But let us not suppose that the outward face of these contrived symbols exists for its own sake. Rather, it is the protective garb of the understanding of what is ineffable and invisible to the common multitude. This is so in order that the most sacred things are not easily handled by the profane but are revealed instead to the real lovers of holiness. Only these latter know how to pack away the workings of childish imagination regarding the sacred symbols. They alone have the simplicity of mind and the receptive, contemplative power to cross over to the simple, marvelous, transcendent truth of the symbols.”
St. John Cassian: “For sometimes, if we take the bare history, we find in the divine oracles things unworthy of God or inconsistent with reason… but when we have penetrated to the spiritual sense, we find that all things are full of divine mysteries and lead to eternal life.”
St. Gregory of Nyssa: “Many terms in use are of a base and unseemly character, of which no man of sense would conceive God the inventor: so that, if certain of our familiar expressions are ascribed by Holy Scripture to God as the speaker, we should remember that the Holy Spirit is addressing us in language of our own.”
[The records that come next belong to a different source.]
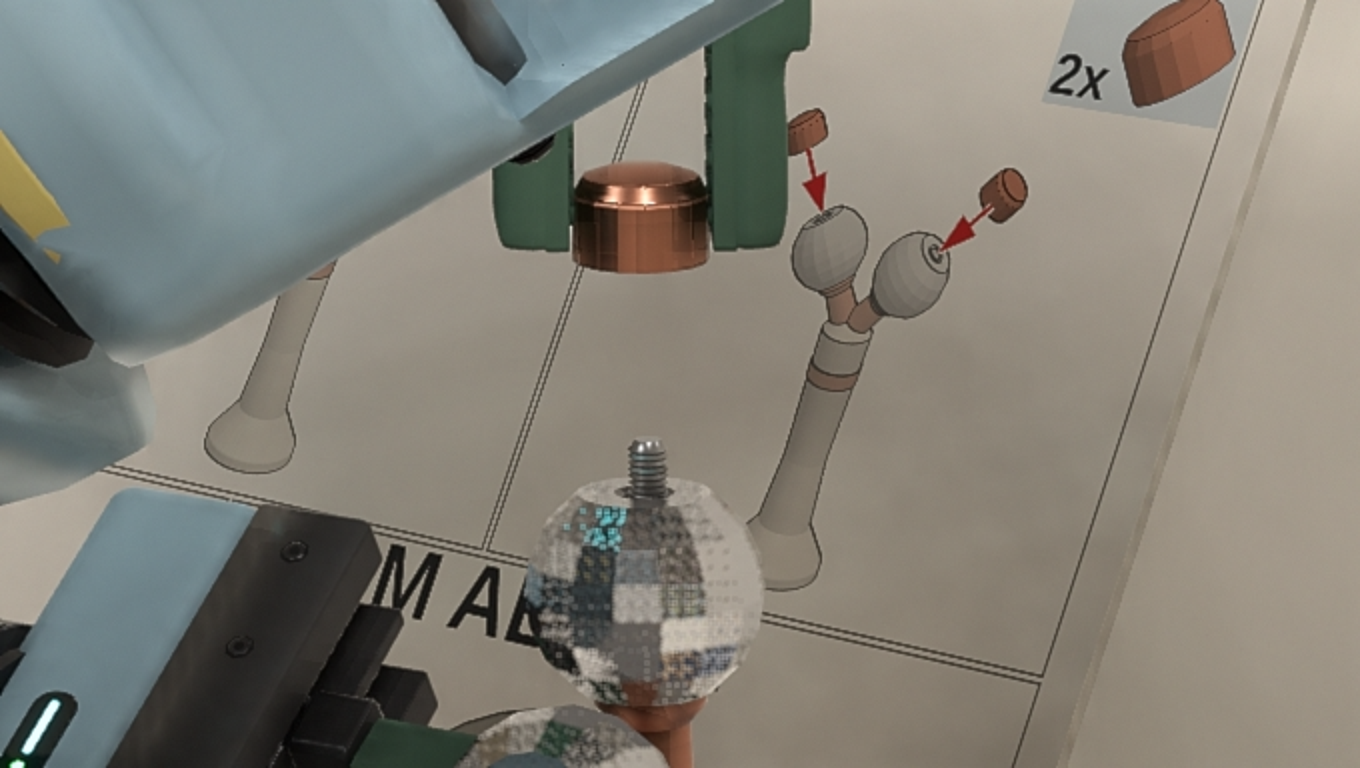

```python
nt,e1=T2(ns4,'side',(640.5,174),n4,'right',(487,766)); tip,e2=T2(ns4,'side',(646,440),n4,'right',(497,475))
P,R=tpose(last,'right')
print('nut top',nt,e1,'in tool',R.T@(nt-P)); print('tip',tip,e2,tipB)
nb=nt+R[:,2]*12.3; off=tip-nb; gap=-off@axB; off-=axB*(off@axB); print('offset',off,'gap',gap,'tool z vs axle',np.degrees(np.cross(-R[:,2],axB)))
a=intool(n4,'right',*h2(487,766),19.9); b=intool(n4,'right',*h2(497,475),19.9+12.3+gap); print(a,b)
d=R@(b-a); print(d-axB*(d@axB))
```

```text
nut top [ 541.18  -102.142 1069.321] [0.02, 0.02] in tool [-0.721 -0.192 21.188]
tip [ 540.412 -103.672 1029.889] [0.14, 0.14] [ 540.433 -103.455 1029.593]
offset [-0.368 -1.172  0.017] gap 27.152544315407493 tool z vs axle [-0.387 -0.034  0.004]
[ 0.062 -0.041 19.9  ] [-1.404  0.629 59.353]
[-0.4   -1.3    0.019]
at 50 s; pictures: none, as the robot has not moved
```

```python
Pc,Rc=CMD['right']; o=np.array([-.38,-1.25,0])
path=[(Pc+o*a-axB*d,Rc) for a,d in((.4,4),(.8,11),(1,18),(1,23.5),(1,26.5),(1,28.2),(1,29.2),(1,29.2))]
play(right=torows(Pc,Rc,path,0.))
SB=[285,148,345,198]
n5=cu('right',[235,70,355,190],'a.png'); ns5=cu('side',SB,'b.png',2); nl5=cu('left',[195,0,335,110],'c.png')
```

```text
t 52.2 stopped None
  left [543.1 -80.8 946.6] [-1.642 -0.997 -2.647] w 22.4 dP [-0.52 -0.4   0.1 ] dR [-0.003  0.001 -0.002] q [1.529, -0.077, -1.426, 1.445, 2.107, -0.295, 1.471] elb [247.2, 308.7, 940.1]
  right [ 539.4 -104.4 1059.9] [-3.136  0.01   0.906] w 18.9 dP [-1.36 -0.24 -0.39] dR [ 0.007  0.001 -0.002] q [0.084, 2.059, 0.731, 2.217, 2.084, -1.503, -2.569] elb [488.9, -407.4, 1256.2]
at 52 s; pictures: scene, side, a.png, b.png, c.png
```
More from Nyssa: “Wherefore Paul says, “the letter killeth, but the Spirit giveth life,” showing that often the obvious interpretation, if it be not taken according to the proper sense, has an effect contrary to that life which is indicated by the Spirit, seeing that this lays down for all men the perfection of virtue in freedom from passion, while the history contained in the writings sometimes embraces the exposition even of facts incongruous, and is understood, so to say, to concur with the passions of our nature, whereto if any one applies himself according to the obvious sense, he will make the Scripture a doctrine of death.”
Nyssa again: “If these things are looked at literally, not only will the understanding of those who seek God be dim, but their concept of him will also be inappropriate.”
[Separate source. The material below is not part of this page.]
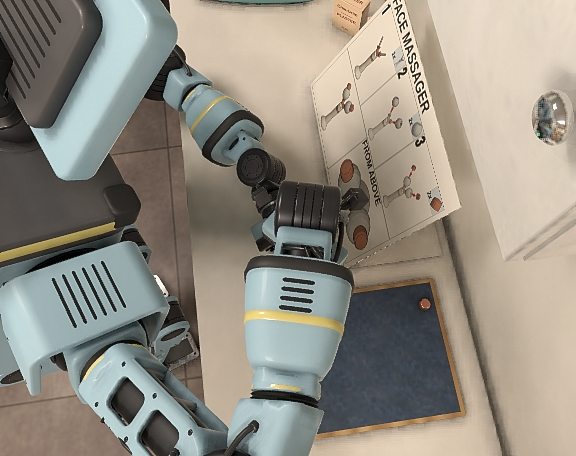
Yet more from Nyssa: “The Scripture is of the Holy Spirit, and its intention is the profit of men. The profit is varied and multiform, as the apostle says—‘for doctrine, for reproof, for correction, for instruction in righteousness.’ … The divine intention lies hidden under the body of the Scripture, as it were under a veil, some legislative enactment or some historical narrative being cast over the truths that are contemplated by the mind.”
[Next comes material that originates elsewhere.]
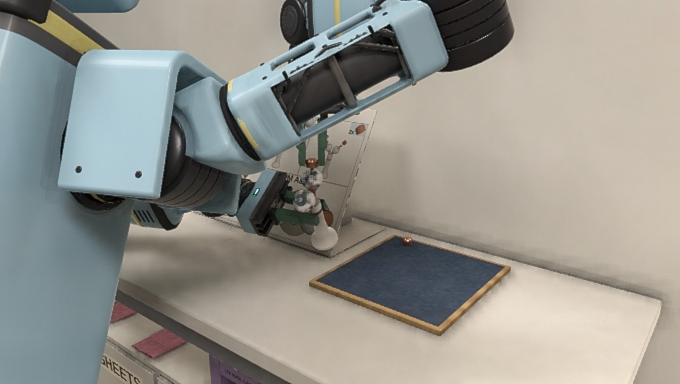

St. Maximus: “Something illogical has been mixed in with the literal account in order for us to search for the true meaning of what has been written. … Thus, if we take this passage according to its literal sense, we will not find Scripture to be speaking truly.”
St. Gregory Nazianzen and St. Basil the Great, (passing on Origen): “by means of seeming history, though the incidents never occurred, figuratively reveal certain mysteries.”
St. Augustine: “But it now appeared to me that this faith could be maintained on reasonable grounds-especially when I had heard one or two passages in the Old Testament explained, usually in a figurative way, which, when I had taken them literally, had been a cause of death to me. So, after a number of these passages had been explained to me in their spiritual sense, I began to blame that despairing attitude of mine which had led me to believe that the Law and the Prophets could not possibly stand up to hostile and mocking criticism.”
More Augustine: “I was glad too that the old Scriptures of the Law and the Prophets were set before me in such a way that I could now read in a different spirit from that which I had had before, when I used to criticize your holy ones for holding various views which, plainly, they never held at all. And I was happy when I heard Ambrose in his sermons, as I often did, recommend most emphatically to his congregation this text as a rule to go by: The letter killeth, but the spirit giveth life. So he would draw aside the veil of mystery and explain in a spiritual sense the meanings of things which, if understood literally, appeared to be teaching what was wrong.”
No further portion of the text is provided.